Corona’dan korunmanın en temel yolları hijyen, temastan kaçınma, kalabalık ortamlarda bulunmama, zorunlu olmadıkça seyahat etmeme, ve şüpheli vaka, mahalle, bölge, şehir hatta ülkelerin izole edilerek, karantinaya alınması. Bu önlemler “haklı, bilimsel ve zorunlu”. Ülkeler sınırlarını kapıyorlar, belli ülkelere seyahat yasağı getiriyorlar, ülkeye giriş yapanları en küçük bir şüphe durumunda en az iki hafta tecrit ediyorlar.

Bu önlemlerin ilk vuracağı kesim “göçmenler” olacak. Göçmen karşıtlığı daha da yükselebilir ve yabancı düşmanlığına genişleyebilir. Bir araya gelmekten kaçınma, temas etmeme, toplanmama ve yalıtılma, dayanışma taleplerine set çekebilir. Hastalığın bulaşmasını önlemek için alınacak önlemler giderek daha da askerileşmiş gözetleme ve denetim uygulamalarını meşrulaştırabilir. Dahası “zenginlerin” risk altına girmemek için toplumun geri kalanıyla temaslarını engelleyecek “koruyucu duvarlarını” daha da hızlı ve yüksek inşa etmelerinin önünü açabilir. Trump’ın duvarına karşı çıkmak kolay değil artık. Büyük teknoloji şirketlerinin çalışanlarına işe gelmeyin, toplantılara katılmayın, evinizden çalışın talimatı vermeleri işyeri kavramını silebilir ve işçilerin birbirleriyle de karşılaşmalarını, buluşmalarını engelleyebilir.
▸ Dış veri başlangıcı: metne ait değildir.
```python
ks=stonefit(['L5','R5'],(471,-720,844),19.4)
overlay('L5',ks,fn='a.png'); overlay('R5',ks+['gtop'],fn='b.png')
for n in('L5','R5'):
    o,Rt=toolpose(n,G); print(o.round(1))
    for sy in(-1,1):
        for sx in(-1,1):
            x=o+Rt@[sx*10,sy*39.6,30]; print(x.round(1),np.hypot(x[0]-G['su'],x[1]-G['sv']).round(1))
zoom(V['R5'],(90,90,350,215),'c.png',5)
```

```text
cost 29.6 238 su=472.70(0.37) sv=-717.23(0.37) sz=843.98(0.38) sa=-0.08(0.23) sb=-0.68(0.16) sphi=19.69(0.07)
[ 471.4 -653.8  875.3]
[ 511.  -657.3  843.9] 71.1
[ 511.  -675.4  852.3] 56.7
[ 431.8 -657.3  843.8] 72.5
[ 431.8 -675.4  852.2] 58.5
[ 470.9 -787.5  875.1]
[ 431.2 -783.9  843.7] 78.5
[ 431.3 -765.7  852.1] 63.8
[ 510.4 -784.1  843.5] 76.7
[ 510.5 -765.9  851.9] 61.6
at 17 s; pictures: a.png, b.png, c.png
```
Küreselleşmenin sonunun geldiğini ve sınırları duvarlarla örülü kapalı ulus devletlere dönüşün başladığını görmüyor muyuz? Gözetleme, denetim, askerileşmiş önlemler ve yalıtılma ile daha karanlık, daha eşitsiz ve daha şiddet dolu bir dünya bizi bekliyor olabilir.
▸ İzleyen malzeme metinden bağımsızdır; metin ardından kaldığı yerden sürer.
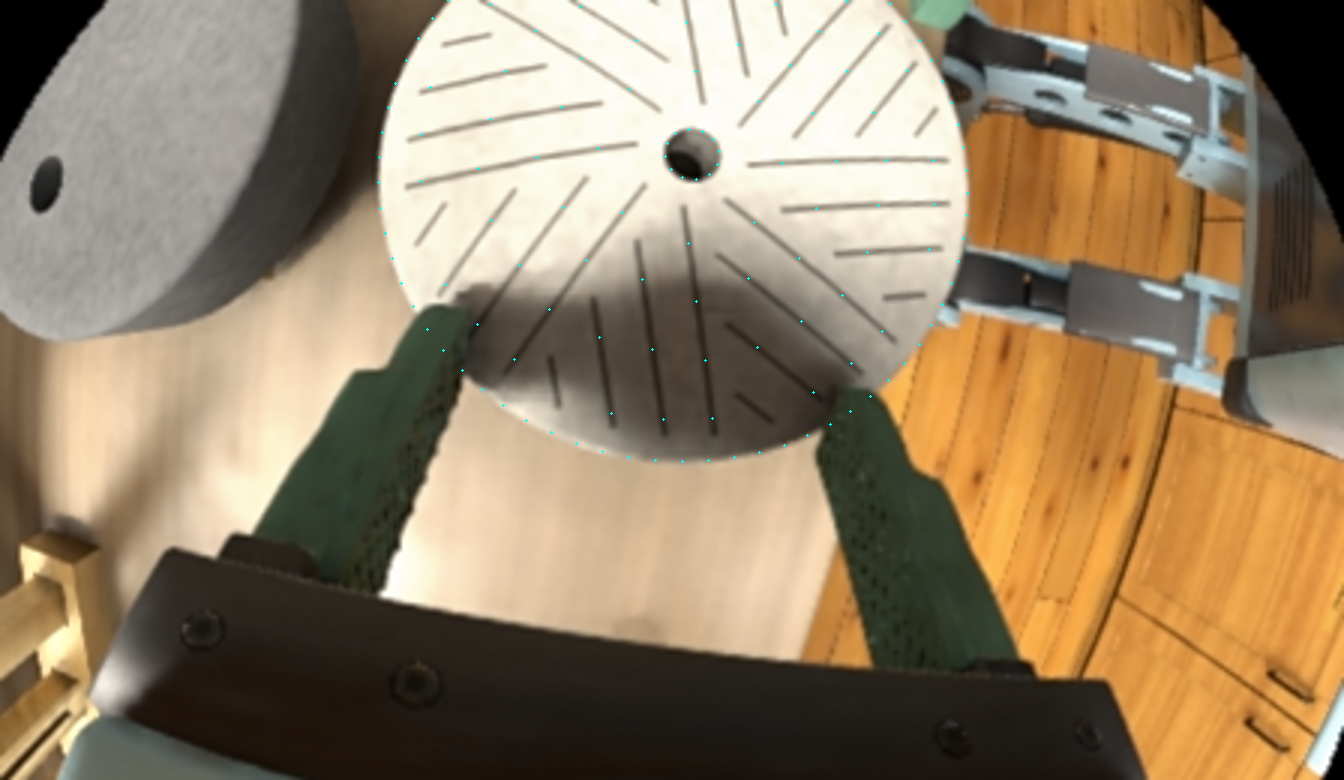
Tabi ki korunmalıyız, temiz olmalıyız ama denetim politikalarına onay verirken de bizi neyin bekleyebileceğinin de ayırtında olmalıyız. Kendimizi bizim gibi olanlardan uzak tutmak, hem bizi yalnızlaştırıp, yalıtır hem de Corona’dan daha ölümcül bir ulus devlet faşizmine karşı zayıf ve yalnız bırakır.